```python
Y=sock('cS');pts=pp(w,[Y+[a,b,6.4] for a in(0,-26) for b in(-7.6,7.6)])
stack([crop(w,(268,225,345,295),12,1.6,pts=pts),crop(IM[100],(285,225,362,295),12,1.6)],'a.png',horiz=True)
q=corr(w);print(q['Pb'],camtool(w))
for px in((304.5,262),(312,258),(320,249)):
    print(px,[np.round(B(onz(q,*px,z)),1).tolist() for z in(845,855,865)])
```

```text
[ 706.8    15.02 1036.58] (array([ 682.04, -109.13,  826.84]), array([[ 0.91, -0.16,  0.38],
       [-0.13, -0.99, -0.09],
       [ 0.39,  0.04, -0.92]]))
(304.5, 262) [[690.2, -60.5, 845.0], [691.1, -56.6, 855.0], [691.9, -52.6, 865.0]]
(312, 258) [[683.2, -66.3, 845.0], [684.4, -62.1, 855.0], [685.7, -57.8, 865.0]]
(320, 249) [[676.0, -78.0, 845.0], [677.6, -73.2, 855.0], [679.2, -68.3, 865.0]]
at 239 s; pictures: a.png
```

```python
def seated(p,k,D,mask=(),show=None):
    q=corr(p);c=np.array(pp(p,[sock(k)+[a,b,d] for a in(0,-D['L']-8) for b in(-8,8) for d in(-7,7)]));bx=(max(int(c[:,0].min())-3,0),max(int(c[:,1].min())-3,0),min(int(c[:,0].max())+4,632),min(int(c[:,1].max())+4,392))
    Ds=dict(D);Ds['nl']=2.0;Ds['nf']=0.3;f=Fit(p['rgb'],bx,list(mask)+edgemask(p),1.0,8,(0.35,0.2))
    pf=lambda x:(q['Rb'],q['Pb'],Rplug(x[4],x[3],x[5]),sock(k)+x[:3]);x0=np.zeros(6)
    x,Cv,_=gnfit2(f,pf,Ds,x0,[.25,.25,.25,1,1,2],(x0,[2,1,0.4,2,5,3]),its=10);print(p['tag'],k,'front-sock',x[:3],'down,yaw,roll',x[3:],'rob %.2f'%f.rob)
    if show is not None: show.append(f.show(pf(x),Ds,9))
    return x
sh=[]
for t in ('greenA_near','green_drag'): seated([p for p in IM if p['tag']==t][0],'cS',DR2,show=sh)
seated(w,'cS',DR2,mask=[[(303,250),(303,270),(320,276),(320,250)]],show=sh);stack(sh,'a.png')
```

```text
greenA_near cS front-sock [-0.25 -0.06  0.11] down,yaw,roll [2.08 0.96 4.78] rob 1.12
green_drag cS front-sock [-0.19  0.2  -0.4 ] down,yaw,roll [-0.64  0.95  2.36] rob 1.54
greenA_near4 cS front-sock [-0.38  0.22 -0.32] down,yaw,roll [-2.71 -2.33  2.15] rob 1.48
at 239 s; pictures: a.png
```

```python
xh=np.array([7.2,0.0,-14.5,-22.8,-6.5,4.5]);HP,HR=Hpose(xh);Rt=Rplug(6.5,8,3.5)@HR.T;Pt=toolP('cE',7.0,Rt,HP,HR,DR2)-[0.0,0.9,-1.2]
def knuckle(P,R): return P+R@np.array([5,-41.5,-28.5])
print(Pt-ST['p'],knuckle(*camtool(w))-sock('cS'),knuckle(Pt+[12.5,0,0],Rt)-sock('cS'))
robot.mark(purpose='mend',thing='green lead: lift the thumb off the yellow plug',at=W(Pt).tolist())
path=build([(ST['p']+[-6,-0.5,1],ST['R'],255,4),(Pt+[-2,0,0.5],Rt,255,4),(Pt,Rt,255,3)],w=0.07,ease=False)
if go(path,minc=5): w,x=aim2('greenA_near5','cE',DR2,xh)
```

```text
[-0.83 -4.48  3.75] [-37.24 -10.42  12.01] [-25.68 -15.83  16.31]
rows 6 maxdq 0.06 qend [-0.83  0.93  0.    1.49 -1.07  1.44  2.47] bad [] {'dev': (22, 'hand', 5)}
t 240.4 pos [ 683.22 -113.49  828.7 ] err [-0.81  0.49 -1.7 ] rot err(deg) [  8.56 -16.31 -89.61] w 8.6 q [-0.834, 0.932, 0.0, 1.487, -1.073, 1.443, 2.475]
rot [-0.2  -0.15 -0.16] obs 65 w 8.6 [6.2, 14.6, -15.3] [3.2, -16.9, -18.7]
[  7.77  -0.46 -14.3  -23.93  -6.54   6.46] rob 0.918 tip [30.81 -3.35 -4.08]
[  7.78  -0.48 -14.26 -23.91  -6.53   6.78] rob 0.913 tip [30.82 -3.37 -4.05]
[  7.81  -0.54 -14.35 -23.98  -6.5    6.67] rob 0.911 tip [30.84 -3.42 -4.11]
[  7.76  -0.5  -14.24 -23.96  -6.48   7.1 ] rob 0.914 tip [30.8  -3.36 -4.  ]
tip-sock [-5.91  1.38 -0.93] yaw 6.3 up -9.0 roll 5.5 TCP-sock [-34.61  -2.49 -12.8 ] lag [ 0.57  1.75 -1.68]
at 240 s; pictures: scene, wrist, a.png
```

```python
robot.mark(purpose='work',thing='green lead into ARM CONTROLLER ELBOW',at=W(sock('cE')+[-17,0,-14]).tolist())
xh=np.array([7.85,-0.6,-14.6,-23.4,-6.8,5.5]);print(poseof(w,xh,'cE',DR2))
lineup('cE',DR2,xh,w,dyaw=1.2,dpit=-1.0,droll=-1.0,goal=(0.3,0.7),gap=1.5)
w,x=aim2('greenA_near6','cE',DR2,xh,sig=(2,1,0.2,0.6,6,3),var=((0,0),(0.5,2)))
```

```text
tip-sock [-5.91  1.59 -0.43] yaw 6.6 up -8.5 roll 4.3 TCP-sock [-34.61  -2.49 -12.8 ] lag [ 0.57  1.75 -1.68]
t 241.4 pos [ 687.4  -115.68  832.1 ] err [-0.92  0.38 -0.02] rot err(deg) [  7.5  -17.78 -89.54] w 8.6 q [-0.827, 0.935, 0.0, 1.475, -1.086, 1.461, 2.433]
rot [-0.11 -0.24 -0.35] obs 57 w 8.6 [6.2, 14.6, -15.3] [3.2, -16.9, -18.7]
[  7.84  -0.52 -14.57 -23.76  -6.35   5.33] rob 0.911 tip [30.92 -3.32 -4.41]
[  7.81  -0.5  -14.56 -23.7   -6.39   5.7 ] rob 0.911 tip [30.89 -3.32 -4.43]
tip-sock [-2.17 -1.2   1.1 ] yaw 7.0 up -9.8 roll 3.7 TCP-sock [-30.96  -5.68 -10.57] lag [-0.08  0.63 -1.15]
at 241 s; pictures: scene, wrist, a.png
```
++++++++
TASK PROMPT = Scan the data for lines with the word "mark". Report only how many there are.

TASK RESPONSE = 2